With respect to comparing God to an apple, I'd take a Kantian line. One refers to belief, the other to knowledge. Got to make space for one in order to have room for the other ;)
Absolutely :) Very convincing, but as per your user-info (should have read that before trying to be smart), I should not expect less of someone with a proper philosophical education and the (as I suppose) accompanying repository of philosophical knowledge ;) The subject of your thesis seems pretty interesting,... ah, I'm digressing ;)
Now, regarding Gods and apples: Because that's how I setup the Gedankenexperiment (and assuming I belong to the majority of people, who are neither blind nor suffering from severe neurological problems), if there was some matter in form of an apple on my desk, I should perceive it. IIRC Kant would say that I have a-priory knowledge of the absence of an apple from my desk.
(I'm afraid I can't argue against that, so let me rephrase the first paragraph until I come up with something useful on how to convince you that comparing religion to an non-existent apple is perfectly fine reasoning.)
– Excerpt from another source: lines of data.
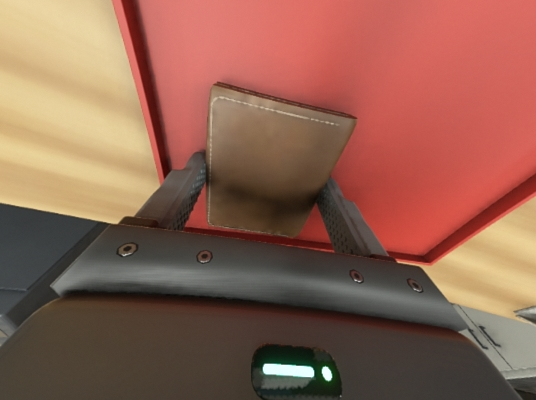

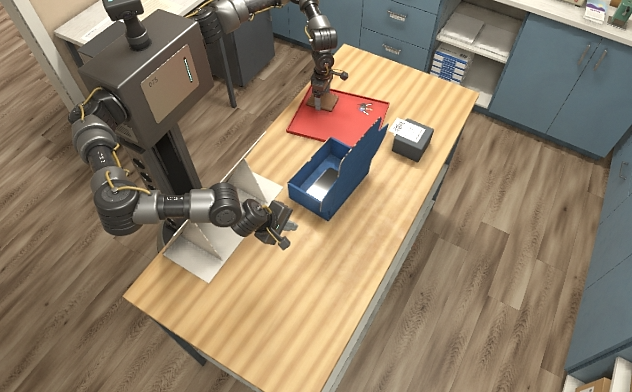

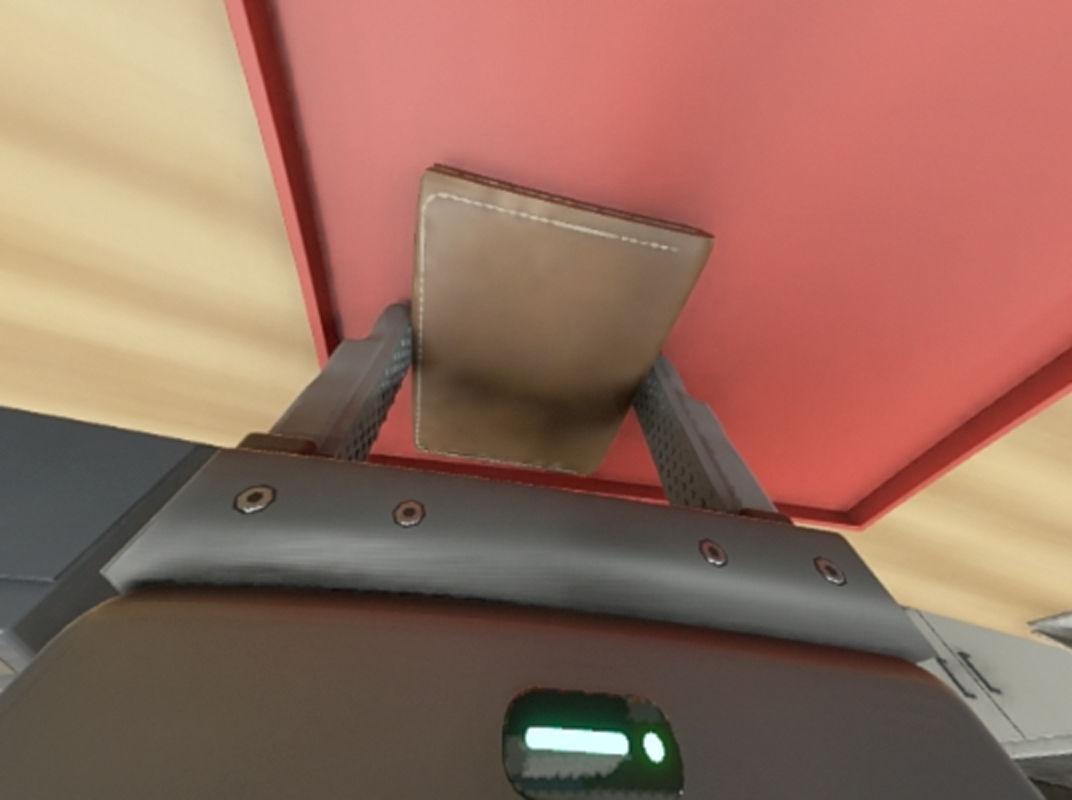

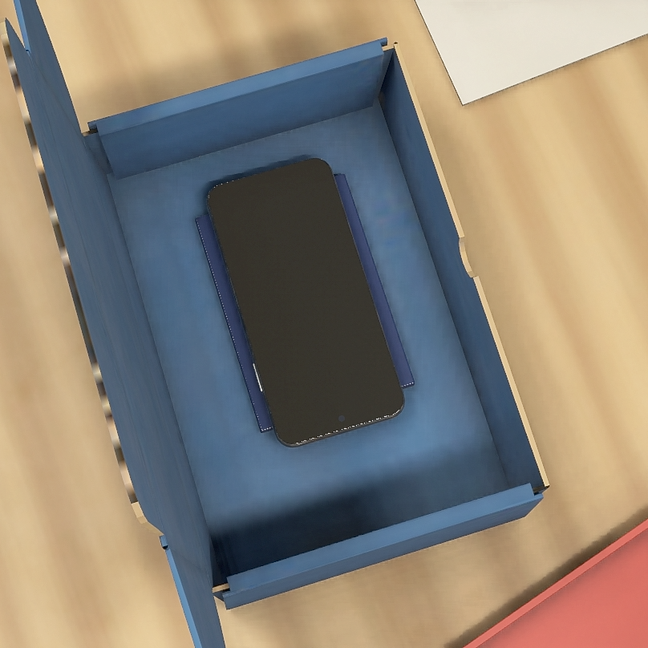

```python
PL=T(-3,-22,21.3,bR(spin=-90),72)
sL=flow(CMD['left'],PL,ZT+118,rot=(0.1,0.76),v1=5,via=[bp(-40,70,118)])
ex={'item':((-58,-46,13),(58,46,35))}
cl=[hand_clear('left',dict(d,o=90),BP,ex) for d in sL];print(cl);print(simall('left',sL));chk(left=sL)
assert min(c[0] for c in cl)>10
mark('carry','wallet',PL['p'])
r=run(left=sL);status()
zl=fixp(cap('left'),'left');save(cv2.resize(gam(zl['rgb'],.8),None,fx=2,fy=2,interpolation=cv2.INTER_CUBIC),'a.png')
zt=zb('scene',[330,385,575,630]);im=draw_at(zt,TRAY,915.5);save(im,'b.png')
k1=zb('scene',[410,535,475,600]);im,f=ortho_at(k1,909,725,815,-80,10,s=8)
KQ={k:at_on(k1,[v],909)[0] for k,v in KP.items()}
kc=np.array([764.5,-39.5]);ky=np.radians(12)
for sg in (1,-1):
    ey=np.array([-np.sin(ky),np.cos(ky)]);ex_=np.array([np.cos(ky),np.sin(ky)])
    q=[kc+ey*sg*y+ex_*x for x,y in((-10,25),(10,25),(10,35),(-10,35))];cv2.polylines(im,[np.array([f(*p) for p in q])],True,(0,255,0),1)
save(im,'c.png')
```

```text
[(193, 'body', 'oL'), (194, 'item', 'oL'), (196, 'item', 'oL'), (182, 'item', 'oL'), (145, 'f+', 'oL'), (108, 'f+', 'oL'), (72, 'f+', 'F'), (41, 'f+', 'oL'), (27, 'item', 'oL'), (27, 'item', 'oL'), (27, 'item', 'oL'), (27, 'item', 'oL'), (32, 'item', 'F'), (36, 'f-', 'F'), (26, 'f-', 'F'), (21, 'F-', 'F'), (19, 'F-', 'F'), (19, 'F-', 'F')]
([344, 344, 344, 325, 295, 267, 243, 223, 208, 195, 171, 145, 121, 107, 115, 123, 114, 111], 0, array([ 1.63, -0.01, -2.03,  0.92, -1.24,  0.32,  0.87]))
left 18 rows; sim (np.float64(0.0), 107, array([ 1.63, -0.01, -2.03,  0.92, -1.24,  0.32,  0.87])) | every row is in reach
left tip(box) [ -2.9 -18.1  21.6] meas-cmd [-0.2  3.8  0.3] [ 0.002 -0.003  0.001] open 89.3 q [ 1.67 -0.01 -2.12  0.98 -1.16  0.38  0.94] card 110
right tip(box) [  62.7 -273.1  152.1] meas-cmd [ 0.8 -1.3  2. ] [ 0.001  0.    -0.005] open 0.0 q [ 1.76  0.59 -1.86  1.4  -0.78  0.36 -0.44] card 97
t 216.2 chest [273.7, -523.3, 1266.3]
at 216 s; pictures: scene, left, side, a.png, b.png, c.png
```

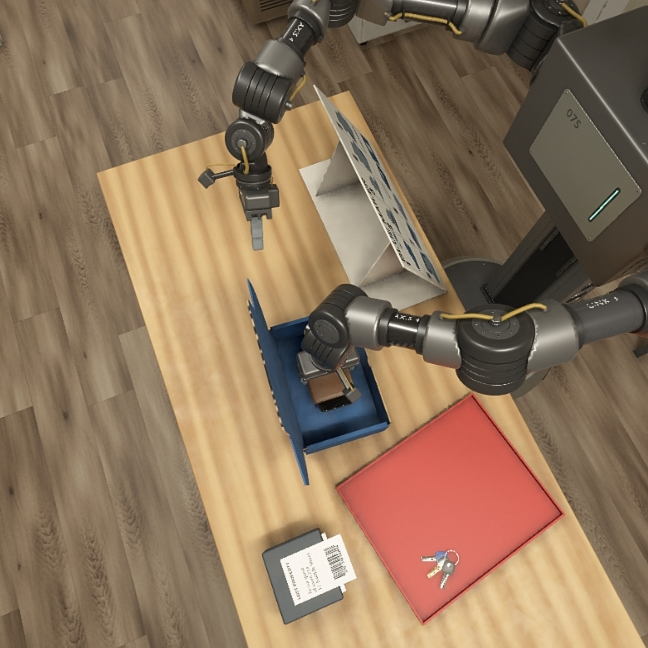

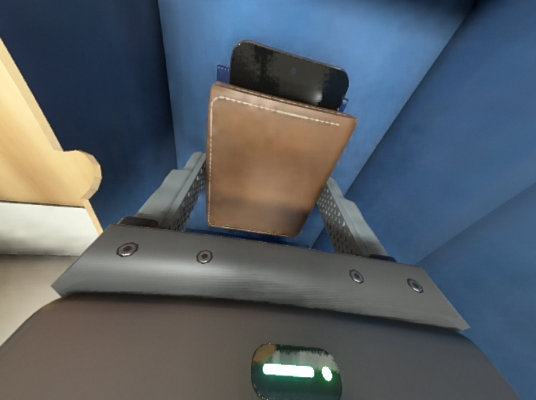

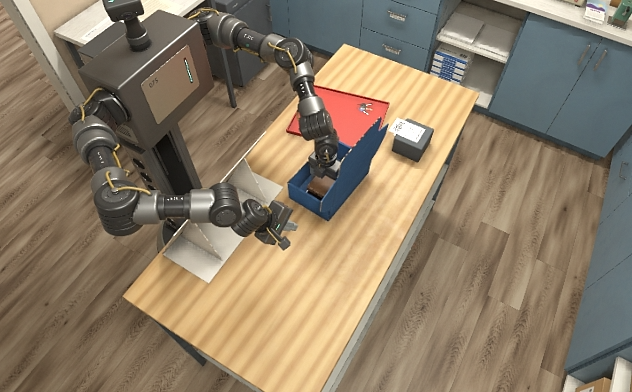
[... some minutes passed ...]
No, I think you're right. The problem is that, as you say, an 'apple' is an inherently physical object. Hence there either is one sitting on my desk and I can see it, or I can see that there is none. I can not just bend the definition of an apple at will, so I think I'm stuck here; accordingly, when I say "I believe in the apple on my desk", I am basing my proclaimed belief on a verifieable-false proposition; and much as with false assumptions, from that I can obviously derive anything.
Religion (or other constructs of the mind) don't exist as physical objects (there is no religion-shaped matter), yet they influence and shape (ha!) our world, often even beyond what's possible for a physical object [1].
edit So when I say that I still believe in the apple on the desk even if there is proof of the contrary, I am just acting like an idiot - and that's what's actually influencing/shaping my social relationships ;) end edit
But, one ray of light :) Comparing religion to an apple might not be possible, but I think it's undecidable if comparing God to an apple is: What constitutes God is a matter of belief and hence there is no coherent definition. E.g. some might say there is no physical God, or maybe there is one but not "on our realm of existence" (whatever that means). OTOH, some religious people might even go as far to say that there is a physical heaven and a physical hell, even when presented physical proof of the contrary. So, maybe, there is an apple after all? ;)
[1] I can't resist but to note that, if we were on Pratchett's Discworld, this would be much easier. In that case "the Gods" would probably come knocking on my door for implying that they might not exist.
Ah, so virtually every idea known to humankind is able to be critiqued, yet religion—a fundamentally unproven, dogmatic discipline that sows conflict into the world by its very nature—is immune from such criticism.
I don’t think so. There is nothing wrong with criticizing a belief system—it is distinct from more innate characteristics such as race or sexual orientation.